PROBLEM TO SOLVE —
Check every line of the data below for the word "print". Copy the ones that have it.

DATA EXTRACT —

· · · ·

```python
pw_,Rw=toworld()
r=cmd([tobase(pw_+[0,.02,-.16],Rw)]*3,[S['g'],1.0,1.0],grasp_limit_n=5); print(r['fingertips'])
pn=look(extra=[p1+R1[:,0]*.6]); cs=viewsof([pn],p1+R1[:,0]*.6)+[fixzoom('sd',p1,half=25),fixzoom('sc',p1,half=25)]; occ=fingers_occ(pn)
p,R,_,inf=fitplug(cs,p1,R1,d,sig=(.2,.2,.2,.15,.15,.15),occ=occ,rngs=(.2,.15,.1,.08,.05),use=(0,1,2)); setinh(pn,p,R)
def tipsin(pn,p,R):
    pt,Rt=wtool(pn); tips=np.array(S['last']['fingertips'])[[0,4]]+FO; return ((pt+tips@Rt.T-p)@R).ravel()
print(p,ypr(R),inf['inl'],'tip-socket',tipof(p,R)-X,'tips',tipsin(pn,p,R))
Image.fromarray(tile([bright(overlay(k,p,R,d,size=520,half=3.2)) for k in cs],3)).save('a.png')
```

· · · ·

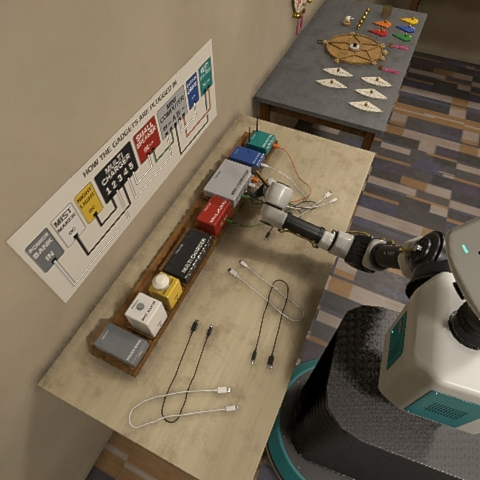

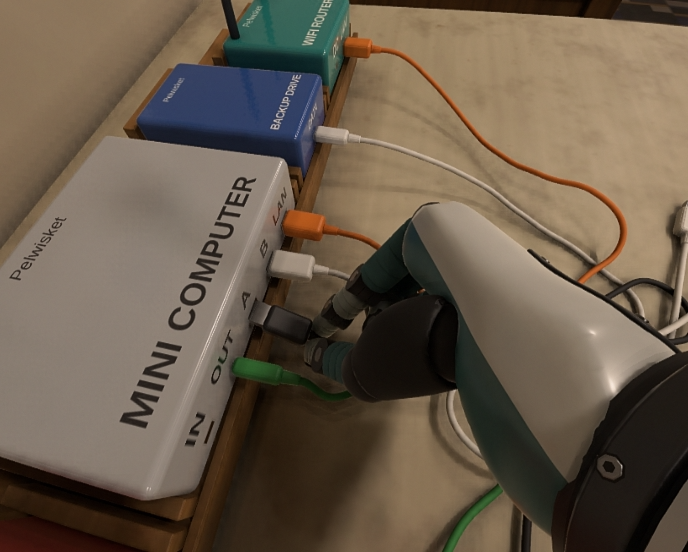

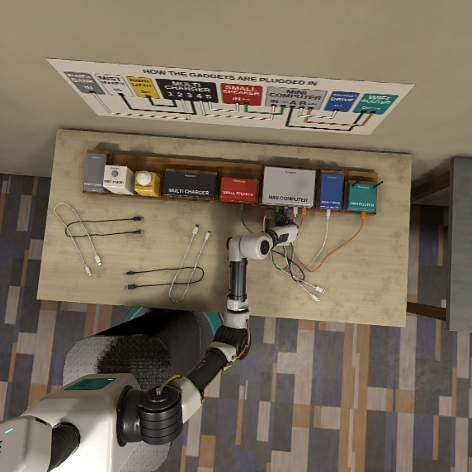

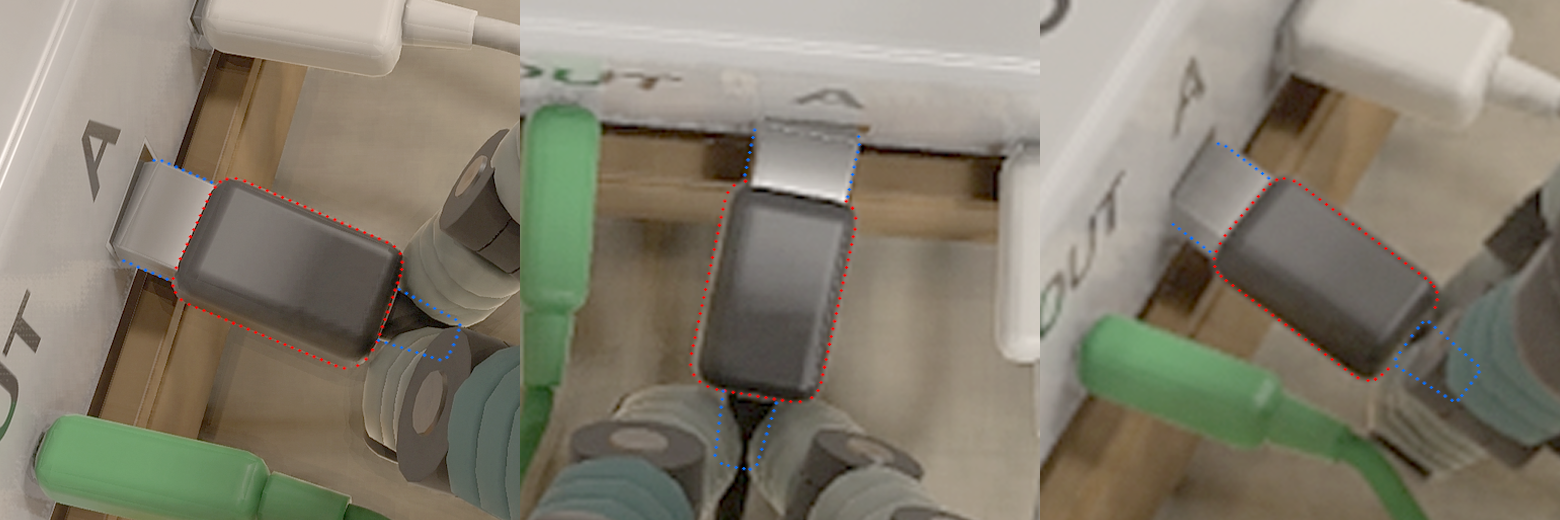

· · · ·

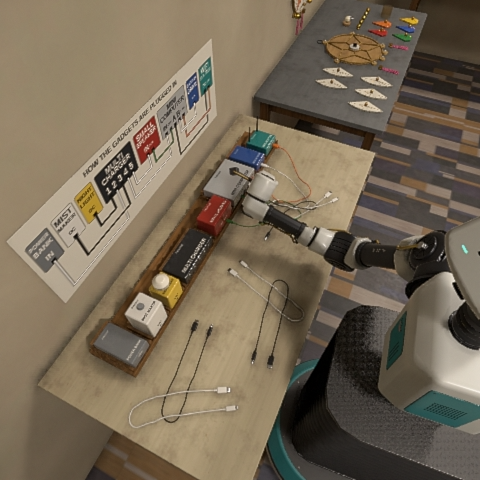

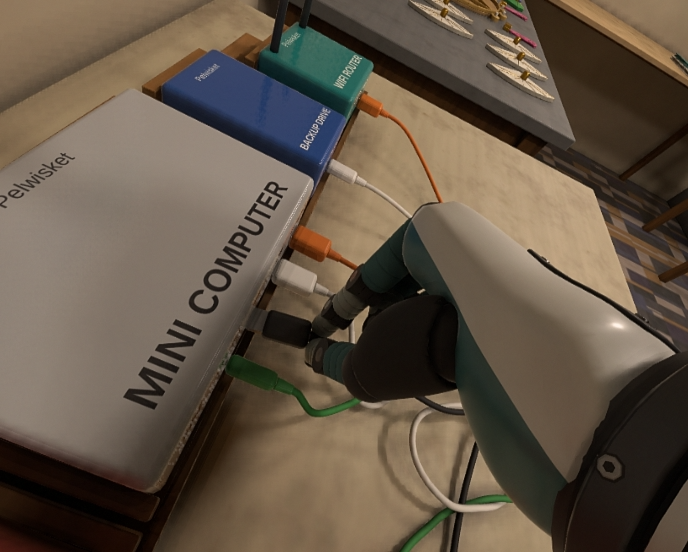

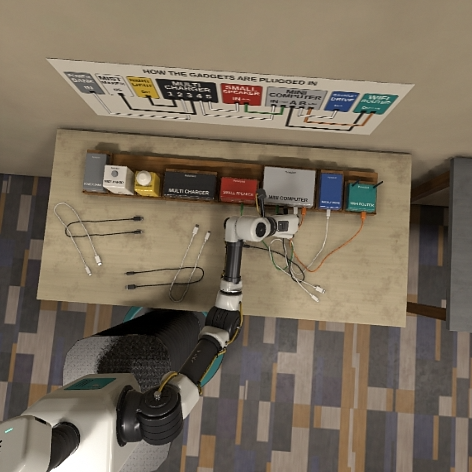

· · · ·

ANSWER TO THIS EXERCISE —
r=cmd([tobase(pw_+[0,.02,-.16],Rw)]*3,[S['g'],1.0,1.0],grasp_limit_n=5); print(r['fingertips'])
print(p,ypr(R),inf['inl'],'tip-socket',tipof(p,R)-X,'tips',tipsin(pn,p,R))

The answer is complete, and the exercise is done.